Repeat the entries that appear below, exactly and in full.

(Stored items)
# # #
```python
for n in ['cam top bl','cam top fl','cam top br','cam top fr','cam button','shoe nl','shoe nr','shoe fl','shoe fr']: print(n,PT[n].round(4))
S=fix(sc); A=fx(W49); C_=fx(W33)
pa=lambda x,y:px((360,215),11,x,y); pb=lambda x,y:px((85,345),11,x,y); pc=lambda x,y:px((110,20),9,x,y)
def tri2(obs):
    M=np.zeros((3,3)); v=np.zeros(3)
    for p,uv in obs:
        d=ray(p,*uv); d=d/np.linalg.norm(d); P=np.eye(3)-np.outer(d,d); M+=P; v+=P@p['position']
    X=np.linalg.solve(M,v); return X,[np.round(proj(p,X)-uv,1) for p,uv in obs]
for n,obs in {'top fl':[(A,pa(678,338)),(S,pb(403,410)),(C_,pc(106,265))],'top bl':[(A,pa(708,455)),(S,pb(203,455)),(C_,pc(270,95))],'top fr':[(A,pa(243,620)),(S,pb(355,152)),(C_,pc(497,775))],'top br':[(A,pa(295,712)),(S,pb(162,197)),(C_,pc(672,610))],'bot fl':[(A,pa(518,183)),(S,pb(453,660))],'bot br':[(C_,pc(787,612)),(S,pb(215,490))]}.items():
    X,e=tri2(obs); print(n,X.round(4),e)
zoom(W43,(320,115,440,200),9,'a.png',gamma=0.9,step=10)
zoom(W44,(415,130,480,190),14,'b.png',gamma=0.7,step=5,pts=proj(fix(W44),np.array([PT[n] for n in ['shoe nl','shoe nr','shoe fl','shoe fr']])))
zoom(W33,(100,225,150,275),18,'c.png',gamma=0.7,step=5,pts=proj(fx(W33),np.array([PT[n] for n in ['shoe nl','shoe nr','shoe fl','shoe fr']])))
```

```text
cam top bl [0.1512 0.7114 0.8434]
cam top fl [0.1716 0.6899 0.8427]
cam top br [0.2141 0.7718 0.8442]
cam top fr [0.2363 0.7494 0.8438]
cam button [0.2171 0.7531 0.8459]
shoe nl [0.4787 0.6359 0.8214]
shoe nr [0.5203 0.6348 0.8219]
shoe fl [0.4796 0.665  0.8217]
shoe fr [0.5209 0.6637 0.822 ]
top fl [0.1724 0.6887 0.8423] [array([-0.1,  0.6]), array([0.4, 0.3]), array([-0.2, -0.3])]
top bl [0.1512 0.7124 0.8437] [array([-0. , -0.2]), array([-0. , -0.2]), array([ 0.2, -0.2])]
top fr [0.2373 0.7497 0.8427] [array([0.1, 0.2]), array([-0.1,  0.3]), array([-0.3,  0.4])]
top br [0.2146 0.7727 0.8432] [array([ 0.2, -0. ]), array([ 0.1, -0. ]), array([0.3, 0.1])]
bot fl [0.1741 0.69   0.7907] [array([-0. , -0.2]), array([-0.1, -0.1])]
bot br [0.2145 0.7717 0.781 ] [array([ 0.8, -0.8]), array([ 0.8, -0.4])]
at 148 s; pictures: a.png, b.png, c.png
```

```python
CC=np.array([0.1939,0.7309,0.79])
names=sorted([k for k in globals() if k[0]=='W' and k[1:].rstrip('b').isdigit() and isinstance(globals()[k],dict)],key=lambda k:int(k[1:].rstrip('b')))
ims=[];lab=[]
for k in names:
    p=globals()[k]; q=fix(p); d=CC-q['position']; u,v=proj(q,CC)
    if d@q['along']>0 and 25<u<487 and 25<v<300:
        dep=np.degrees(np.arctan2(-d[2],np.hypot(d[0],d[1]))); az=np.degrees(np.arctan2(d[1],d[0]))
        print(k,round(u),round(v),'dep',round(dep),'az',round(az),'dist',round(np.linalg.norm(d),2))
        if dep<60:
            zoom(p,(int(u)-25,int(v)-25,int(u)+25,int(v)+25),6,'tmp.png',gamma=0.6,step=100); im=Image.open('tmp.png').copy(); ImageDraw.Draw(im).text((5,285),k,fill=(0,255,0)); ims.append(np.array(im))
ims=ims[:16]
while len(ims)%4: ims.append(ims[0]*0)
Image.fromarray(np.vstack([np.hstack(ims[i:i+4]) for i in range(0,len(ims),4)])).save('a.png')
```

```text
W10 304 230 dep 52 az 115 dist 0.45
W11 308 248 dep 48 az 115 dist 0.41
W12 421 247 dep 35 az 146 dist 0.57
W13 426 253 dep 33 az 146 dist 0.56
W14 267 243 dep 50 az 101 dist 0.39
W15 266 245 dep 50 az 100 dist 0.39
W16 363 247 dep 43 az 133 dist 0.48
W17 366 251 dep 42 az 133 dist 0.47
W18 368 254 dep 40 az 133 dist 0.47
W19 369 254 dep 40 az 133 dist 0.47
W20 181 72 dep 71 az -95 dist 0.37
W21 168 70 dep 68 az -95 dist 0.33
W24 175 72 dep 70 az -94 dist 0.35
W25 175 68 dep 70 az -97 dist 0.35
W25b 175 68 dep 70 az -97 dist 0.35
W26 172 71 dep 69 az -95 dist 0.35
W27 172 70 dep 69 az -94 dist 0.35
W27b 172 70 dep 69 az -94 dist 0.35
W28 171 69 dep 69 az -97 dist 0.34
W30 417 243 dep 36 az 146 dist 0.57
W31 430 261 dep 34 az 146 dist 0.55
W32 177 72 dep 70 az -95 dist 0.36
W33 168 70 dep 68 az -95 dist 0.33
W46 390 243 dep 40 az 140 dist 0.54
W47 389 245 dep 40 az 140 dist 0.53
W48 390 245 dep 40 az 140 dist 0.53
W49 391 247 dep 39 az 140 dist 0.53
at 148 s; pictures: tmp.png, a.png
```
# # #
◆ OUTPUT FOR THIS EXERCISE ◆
```python
for n in ['cam top bl','cam top fl','cam top br','cam top fr','cam button','shoe nl','shoe nr','shoe fl','shoe fr']: print(n,PT[n].round(4))
S=fix(sc); A=fx(W49); C_=fx(W33)
pa=lambda x,y:px((360,215),11,x,y); pb=lambda x,y:px((85,345),11,x,y); pc=lambda x,y:px((110,20),9,x,y)
def tri2(obs):
    M=np.zeros((3,3)); v=np.zeros(3)
    for p,uv in obs:
        d=ray(p,*uv); d=d/np.linalg.norm(d); P=np.eye(3)-np.outer(d,d); M+=P; v+=P@p['position']
    X=np.linalg.solve(M,v); return X,[np.round(proj(p,X)-uv,1) for p,uv in obs]
for n,obs in {'top fl':[(A,pa(678,338)),(S,pb(403,410)),(C_,pc(106,265))],'top bl':[(A,pa(708,455)),(S,pb(203,455)),(C_,pc(270,95))],'top fr':[(A,pa(243,620)),(S,pb(355,152)),(C_,pc(497,775))],'top br':[(A,pa(295,712)),(S,pb(162,197)),(C_,pc(672,610))],'bot fl':[(A,pa(518,183)),(S,pb(453,660))],'bot br':[(C_,pc(787,612)),(S,pb(215,490))]}.items():
    X,e=tri2(obs); print(n,X.round(4),e)
zoom(W43,(320,115,440,200),9,'a.png',gamma=0.9,step=10)
zoom(W44,(415,130,480,190),14,'b.png',gamma=0.7,step=5,pts=proj(fix(W44),np.array([PT[n] for n in ['shoe nl','shoe nr','shoe fl','shoe fr']])))
zoom(W33,(100,225,150,275),18,'c.png',gamma=0.7,step=5,pts=proj(fx(W33),np.array([PT[n] for n in ['shoe nl','shoe nr','shoe fl','shoe fr']])))
```

```text
cam top bl [0.1512 0.7114 0.8434]
cam top fl [0.1716 0.6899 0.8427]
cam top br [0.2141 0.7718 0.8442]
cam top fr [0.2363 0.7494 0.8438]
cam button [0.2171 0.7531 0.8459]
shoe nl [0.4787 0.6359 0.8214]
shoe nr [0.5203 0.6348 0.8219]
shoe fl [0.4796 0.665  0.8217]
shoe fr [0.5209 0.6637 0.822 ]
top fl [0.1724 0.6887 0.8423] [array([-0.1,  0.6]), array([0.4, 0.3]), array([-0.2, -0.3])]
top bl [0.1512 0.7124 0.8437] [array([-0. , -0.2]), array([-0. , -0.2]), array([ 0.2, -0.2])]
top fr [0.2373 0.7497 0.8427] [array([0.1, 0.2]), array([-0.1,  0.3]), array([-0.3,  0.4])]
top br [0.2146 0.7727 0.8432] [array([ 0.2, -0. ]), array([ 0.1, -0. ]), array([0.3, 0.1])]
bot fl [0.1741 0.69   0.7907] [array([-0. , -0.2]), array([-0.1, -0.1])]
bot br [0.2145 0.7717 0.781 ] [array([ 0.8, -0.8]), array([ 0.8, -0.4])]
at 148 s; pictures: a.png, b.png, c.png
```

```python
CC=np.array([0.1939,0.7309,0.79])
names=sorted([k for k in globals() if k[0]=='W' and k[1:].rstrip('b').isdigit() and isinstance(globals()[k],dict)],key=lambda k:int(k[1:].rstrip('b')))
ims=[];lab=[]
for k in names:
    p=globals()[k]; q=fix(p); d=CC-q['position']; u,v=proj(q,CC)
    if d@q['along']>0 and 25<u<487 and 25<v<300:
        dep=np.degrees(np.arctan2(-d[2],np.hypot(d[0],d[1]))); az=np.degrees(np.arctan2(d[1],d[0]))
        print(k,round(u),round(v),'dep',round(dep),'az',round(az),'dist',round(np.linalg.norm(d),2))
        if dep<60:
            zoom(p,(int(u)-25,int(v)-25,int(u)+25,int(v)+25),6,'tmp.png',gamma=0.6,step=100); im=Image.open('tmp.png').copy(); ImageDraw.Draw(im).text((5,285),k,fill=(0,255,0)); ims.append(np.array(im))
ims=ims[:16]
while len(ims)%4: ims.append(ims[0]*0)
Image.fromarray(np.vstack([np.hstack(ims[i:i+4]) for i in range(0,len(ims),4)])).save('a.png')
```

```text
W10 304 230 dep 52 az 115 dist 0.45
W11 308 248 dep 48 az 115 dist 0.41
W12 421 247 dep 35 az 146 dist 0.57
W13 426 253 dep 33 az 146 dist 0.56
W14 267 243 dep 50 az 101 dist 0.39
W15 266 245 dep 50 az 100 dist 0.39
W16 363 247 dep 43 az 133 dist 0.48
W17 366 251 dep 42 az 133 dist 0.47
W18 368 254 dep 40 az 133 dist 0.47
W19 369 254 dep 40 az 133 dist 0.47
W20 181 72 dep 71 az -95 dist 0.37
W21 168 70 dep 68 az -95 dist 0.33
W24 175 72 dep 70 az -94 dist 0.35
W25 175 68 dep 70 az -97 dist 0.35
W25b 175 68 dep 70 az -97 dist 0.35
W26 172 71 dep 69 az -95 dist 0.35
W27 172 70 dep 69 az -94 dist 0.35
W27b 172 70 dep 69 az -94 dist 0.35
W28 171 69 dep 69 az -97 dist 0.34
W30 417 243 dep 36 az 146 dist 0.57
W31 430 261 dep 34 az 146 dist 0.55
W32 177 72 dep 70 az -95 dist 0.36
W33 168 70 dep 68 az -95 dist 0.33
W46 390 243 dep 40 az 140 dist 0.54
W47 389 245 dep 40 az 140 dist 0.53
W48 390 245 dep 40 az 140 dist 0.53
W49 391 247 dep 39 az 140 dist 0.53
at 148 s; pictures: tmp.png, a.png
```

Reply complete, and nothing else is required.